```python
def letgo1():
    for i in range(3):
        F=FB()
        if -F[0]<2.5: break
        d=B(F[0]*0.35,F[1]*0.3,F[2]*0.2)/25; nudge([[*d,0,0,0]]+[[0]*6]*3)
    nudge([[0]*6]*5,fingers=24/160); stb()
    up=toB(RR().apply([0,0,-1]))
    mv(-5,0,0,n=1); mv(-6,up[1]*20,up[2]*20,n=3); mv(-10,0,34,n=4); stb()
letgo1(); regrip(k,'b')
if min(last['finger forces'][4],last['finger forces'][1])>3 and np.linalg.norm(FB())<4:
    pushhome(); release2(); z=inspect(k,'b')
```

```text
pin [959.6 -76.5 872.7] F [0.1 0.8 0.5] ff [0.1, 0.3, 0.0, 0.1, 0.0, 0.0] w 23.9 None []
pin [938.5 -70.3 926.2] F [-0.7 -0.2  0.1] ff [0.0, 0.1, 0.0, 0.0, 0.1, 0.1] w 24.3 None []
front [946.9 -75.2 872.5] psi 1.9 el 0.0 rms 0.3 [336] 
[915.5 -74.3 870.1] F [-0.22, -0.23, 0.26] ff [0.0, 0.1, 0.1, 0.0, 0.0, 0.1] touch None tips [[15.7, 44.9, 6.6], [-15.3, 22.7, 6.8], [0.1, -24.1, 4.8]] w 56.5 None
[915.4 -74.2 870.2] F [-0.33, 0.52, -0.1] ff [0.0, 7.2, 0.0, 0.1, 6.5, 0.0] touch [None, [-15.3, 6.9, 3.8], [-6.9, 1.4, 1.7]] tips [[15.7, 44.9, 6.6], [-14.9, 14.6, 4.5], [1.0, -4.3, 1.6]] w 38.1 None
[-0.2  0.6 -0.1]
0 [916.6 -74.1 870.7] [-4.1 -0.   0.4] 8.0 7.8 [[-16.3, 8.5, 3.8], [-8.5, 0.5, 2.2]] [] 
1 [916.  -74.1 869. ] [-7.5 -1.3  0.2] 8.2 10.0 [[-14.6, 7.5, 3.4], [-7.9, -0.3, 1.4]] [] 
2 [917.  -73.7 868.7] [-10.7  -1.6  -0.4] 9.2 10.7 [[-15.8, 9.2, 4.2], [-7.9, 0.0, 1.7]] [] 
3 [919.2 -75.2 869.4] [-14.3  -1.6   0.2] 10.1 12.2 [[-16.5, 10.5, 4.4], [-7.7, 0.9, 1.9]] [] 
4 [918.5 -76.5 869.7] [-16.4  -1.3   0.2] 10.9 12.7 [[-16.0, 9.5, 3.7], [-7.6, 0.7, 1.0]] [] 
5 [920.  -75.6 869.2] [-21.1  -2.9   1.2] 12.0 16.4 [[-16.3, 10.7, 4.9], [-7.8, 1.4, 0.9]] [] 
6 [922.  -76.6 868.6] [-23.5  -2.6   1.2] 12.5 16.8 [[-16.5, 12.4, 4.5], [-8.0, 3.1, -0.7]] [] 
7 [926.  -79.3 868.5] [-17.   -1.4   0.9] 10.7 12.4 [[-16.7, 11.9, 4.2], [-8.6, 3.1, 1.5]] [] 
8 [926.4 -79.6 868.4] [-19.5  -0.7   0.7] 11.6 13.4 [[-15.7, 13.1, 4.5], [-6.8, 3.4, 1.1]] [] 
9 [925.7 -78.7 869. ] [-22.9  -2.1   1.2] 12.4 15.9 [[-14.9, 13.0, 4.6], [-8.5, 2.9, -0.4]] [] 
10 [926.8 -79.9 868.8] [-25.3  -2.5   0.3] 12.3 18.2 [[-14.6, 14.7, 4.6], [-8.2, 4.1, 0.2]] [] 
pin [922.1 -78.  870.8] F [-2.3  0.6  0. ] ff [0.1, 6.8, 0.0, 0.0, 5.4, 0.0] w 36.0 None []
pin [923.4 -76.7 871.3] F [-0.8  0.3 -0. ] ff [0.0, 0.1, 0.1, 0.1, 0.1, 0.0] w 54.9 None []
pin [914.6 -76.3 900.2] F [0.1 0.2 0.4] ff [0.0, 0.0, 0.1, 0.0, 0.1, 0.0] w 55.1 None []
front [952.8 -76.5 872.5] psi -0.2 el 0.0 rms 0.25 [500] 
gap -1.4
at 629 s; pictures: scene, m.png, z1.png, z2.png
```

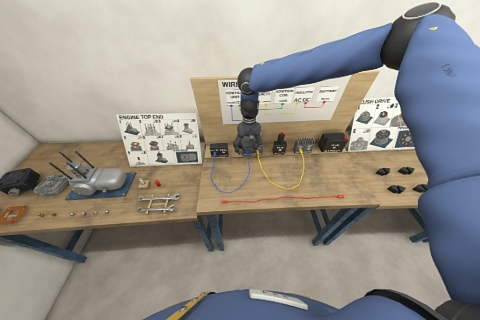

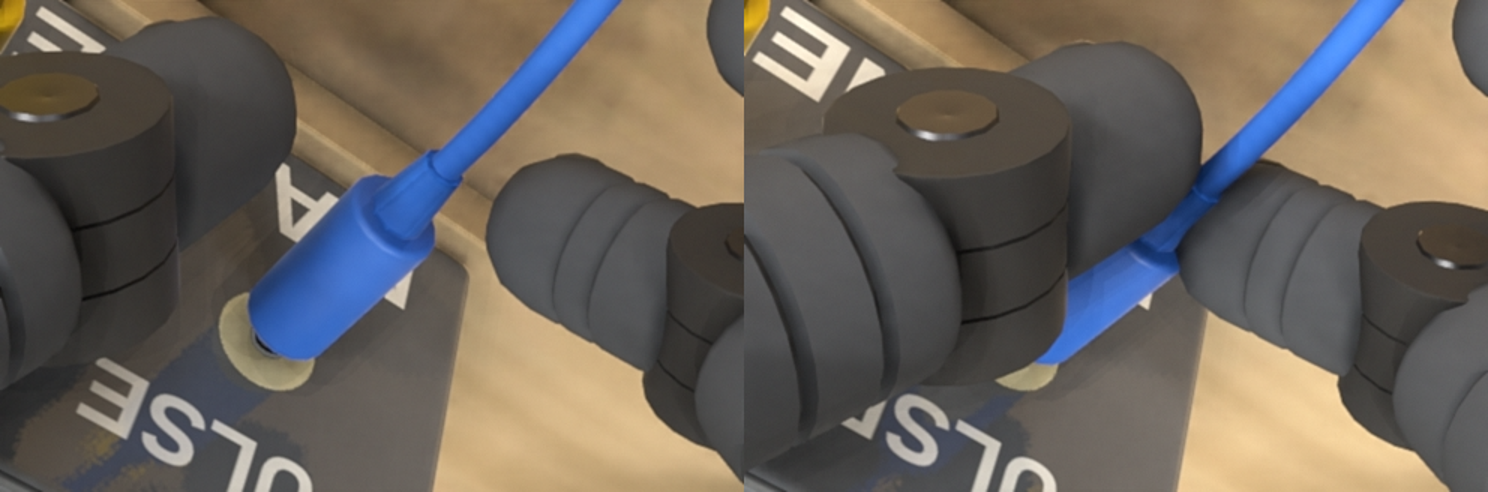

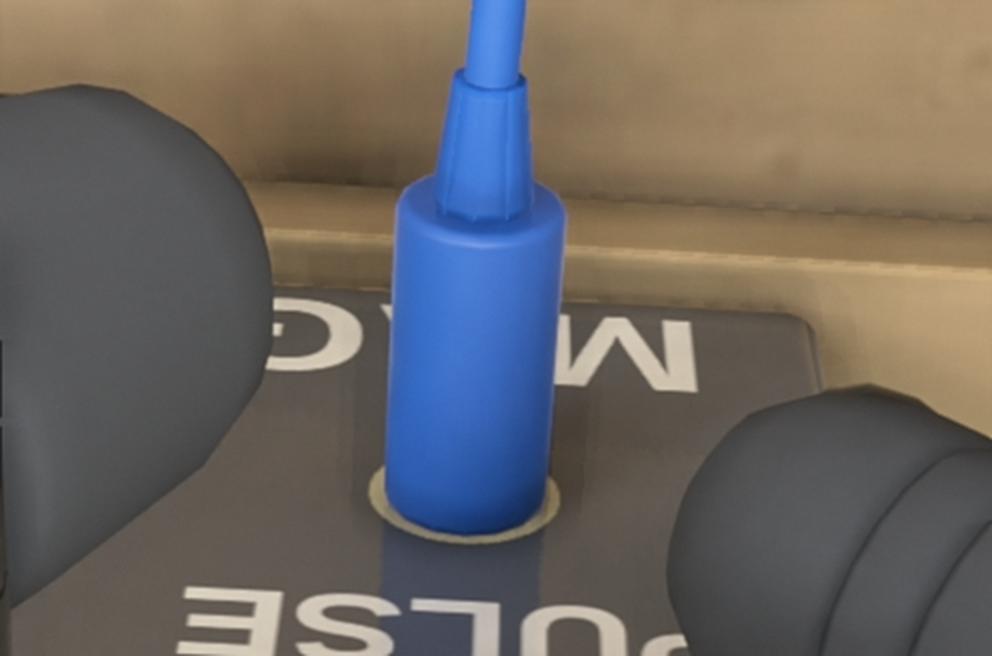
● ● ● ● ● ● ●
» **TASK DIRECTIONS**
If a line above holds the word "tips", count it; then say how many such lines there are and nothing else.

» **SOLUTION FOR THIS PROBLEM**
2